After four grueling years of tracing the supply chain and continuously revising actions, the U.S. District Court for the Eastern District of New York granted 5-Hour Energy victory, issuing three defendants more than $20 million.
“We are highly gratified by the Court's comprehensive 94-page opinion granting us damages on summary judgment of more than $20 million against those that manufactured counterfeit 5-hour ENERGY, plus attorneys' fees and the costs of our investigators,” Geoffrey Potter, who represented 5-Hour Energy in the case, said in a press release.
From West coast to East coast
The first lawsuit by Living Essentials, who owns 5-Hour Energy, was filed in the Eastern District of New York against 20 defendants who were alleged to be selling counterfeit 5-Hour Energy shots in 2012. Living Essentials seized two million fake bottles that year amid an FDA investigation linking their product to 13 deaths.
After tracing the chain of distribution further back, the plaintiffs filed another action in the District Court for the Northern District of California. As the puzzle was pieced together, the cases were finally consolidated into the initial action filed in New York.
California-based husband and wife Joseph and Adriana Shayota of Baja Exporting LLC signed a deal with Living Essentials, which owns 5-Hour Energy drink trademarks, to distribute the product exclusively in Mexico back in 2009.
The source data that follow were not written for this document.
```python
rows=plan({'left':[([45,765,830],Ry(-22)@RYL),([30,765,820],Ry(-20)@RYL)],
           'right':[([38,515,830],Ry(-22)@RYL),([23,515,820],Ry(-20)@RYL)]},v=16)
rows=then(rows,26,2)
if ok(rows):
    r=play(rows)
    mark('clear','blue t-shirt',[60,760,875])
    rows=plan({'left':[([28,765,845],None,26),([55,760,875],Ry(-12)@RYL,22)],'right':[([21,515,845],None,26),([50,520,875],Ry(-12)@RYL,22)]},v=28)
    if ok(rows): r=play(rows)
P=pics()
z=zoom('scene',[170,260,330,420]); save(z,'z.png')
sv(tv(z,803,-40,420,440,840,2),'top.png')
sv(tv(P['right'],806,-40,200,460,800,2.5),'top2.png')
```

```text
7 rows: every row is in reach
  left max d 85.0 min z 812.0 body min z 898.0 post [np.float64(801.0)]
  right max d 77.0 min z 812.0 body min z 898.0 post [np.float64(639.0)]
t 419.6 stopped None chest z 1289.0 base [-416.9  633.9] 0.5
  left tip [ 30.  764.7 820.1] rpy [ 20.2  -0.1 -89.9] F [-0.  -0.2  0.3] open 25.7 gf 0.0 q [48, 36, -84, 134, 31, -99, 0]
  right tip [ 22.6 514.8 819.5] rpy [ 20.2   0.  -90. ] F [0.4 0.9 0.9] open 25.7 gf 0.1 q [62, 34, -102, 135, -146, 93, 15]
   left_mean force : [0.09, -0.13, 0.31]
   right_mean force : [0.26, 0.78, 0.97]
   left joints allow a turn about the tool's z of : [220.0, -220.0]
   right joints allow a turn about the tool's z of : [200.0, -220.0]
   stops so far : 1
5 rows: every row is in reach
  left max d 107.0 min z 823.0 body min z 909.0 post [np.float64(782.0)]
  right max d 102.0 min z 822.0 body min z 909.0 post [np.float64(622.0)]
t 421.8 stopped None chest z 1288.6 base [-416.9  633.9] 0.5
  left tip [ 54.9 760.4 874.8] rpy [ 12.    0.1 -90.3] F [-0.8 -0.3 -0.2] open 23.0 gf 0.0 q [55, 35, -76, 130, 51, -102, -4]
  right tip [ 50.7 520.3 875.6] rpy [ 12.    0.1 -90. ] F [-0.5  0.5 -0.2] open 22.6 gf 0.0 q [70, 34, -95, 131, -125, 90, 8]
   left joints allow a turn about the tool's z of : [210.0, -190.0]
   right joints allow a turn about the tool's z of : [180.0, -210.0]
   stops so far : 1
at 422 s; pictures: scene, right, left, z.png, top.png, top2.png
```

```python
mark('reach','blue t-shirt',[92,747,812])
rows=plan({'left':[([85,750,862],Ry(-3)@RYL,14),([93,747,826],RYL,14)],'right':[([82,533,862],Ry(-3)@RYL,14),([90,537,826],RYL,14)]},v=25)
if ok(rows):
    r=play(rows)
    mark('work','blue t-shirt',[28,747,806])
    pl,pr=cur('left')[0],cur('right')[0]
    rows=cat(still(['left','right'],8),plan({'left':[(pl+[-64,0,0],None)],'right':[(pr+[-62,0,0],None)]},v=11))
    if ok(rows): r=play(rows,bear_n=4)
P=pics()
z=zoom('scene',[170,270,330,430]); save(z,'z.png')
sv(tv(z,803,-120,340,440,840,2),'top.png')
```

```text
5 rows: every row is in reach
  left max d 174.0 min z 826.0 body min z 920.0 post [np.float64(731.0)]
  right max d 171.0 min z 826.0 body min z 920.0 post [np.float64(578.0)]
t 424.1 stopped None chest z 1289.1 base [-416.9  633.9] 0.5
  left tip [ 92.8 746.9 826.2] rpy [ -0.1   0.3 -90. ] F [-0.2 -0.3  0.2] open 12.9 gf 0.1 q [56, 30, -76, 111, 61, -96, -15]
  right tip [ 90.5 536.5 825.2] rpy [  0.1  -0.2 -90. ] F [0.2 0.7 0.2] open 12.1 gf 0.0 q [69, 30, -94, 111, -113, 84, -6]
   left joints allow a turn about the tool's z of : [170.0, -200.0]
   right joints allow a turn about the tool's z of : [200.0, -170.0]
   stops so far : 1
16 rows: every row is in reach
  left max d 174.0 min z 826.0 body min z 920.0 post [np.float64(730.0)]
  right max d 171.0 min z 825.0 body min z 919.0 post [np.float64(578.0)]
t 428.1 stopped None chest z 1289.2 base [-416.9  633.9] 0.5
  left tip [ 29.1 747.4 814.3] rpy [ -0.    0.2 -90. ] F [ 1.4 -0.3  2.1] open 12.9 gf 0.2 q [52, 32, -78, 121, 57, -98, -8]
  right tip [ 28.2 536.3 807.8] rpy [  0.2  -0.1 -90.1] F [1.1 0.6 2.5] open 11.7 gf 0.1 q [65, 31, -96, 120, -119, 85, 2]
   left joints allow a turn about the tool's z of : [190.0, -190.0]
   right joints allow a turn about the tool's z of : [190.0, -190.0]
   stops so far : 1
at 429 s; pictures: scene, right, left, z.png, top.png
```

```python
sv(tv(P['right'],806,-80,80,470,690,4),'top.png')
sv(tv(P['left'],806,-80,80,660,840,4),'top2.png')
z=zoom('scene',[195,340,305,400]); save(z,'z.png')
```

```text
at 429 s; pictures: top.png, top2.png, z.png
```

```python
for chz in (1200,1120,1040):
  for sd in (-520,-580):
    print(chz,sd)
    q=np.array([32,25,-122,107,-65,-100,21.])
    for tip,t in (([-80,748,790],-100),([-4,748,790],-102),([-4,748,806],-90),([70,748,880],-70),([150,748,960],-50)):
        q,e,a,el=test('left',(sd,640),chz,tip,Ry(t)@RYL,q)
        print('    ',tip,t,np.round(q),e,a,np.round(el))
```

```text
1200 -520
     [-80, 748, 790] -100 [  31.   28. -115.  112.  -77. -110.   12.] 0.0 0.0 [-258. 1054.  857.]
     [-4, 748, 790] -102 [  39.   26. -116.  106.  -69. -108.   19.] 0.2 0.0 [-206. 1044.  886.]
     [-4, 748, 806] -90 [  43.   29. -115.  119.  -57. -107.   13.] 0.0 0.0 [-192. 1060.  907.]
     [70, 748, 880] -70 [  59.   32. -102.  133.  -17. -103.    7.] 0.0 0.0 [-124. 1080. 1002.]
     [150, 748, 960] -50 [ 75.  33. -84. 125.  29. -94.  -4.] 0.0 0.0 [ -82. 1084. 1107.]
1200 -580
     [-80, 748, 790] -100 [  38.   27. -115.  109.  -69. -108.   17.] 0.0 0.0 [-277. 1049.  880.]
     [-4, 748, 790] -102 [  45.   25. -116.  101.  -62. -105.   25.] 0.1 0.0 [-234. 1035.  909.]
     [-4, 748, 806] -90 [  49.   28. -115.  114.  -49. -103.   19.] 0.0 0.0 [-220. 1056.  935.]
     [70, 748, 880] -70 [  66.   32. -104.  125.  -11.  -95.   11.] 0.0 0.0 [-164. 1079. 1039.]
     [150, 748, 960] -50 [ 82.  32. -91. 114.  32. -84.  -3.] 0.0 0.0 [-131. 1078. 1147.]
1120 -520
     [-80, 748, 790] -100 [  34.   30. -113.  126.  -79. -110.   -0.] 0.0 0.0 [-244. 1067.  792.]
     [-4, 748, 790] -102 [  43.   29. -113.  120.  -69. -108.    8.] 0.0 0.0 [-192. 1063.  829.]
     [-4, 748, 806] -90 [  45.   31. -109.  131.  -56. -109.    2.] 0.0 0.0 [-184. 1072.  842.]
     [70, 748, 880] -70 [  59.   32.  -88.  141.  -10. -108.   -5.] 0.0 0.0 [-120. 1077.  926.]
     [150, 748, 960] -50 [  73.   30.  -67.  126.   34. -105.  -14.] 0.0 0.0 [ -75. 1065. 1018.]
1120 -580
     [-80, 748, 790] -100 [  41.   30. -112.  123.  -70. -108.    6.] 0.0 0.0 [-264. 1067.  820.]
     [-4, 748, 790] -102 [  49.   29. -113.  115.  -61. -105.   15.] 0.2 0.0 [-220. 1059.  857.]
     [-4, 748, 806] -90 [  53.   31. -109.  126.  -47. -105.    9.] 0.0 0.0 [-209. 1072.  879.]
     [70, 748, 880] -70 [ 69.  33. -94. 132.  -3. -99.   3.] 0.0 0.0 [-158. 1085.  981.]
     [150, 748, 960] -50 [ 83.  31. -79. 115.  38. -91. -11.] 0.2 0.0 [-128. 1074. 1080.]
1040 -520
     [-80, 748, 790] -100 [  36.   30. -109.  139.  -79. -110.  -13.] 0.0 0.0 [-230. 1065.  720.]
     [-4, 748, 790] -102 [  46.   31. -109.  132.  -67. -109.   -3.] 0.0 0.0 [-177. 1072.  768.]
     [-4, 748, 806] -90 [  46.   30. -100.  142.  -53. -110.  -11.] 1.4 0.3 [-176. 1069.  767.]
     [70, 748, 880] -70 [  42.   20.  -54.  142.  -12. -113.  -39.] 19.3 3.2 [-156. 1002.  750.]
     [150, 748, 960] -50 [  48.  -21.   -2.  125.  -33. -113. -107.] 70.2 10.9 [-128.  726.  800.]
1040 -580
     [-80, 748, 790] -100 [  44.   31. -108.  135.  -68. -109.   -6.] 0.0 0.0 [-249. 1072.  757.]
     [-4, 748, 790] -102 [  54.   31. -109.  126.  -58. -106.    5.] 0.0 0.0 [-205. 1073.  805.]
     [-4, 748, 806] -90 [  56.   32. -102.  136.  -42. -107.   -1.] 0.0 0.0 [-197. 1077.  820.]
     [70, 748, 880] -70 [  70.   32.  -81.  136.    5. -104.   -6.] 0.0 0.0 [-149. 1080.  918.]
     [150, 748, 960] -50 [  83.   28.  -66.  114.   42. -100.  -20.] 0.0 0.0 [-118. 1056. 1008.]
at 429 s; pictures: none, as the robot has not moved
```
New Spanish packaging and labeling was designed by Living Essentials for export. “Living Essentials sold these bottles to Baja at a discount from the price it charged U.S. distributors for English-labeled product,” the court document said.
But the Shayotas then attempted to sell its Spanish-label 5-Hour Energy drinks in the US—with American pricing. After having difficulty finding buyers, the Shayotas worked with Walid Jamil of Midwest Wholesale Distributors, another defendant, to swap the Spanish-language labels and packages with English-language labels and packages unauthorized by Living Essentials.
Among the defendants were Valero Retail Holdings, one of the largest independent retailers of transportation fuels and convenience merchandise in the United States.
The plaintiffs are entitled to more than $20 million of damages under the Lanham Act, which states that prevailing plaintiffs may recover damages that equal the defendant’s profits, any damages sustained by the plaintiff, and the costs of the action.
The plaintiffs have elected to pursue statutory damages against those defendants they contend infringed willfully (which includes the Shayotas and Midwest Wholesale Distributors), and actual damages against the remaining defendants (which includes leading transportation fuel and convenience store company Valero, who sold counterfeit 5-Hour Energy drinks).
5-Hour Energy’s victory has been lauded as the first-ever U.S. criminal prosecution in counterfeit food and beverage, which have a potential to pose significant public health risks.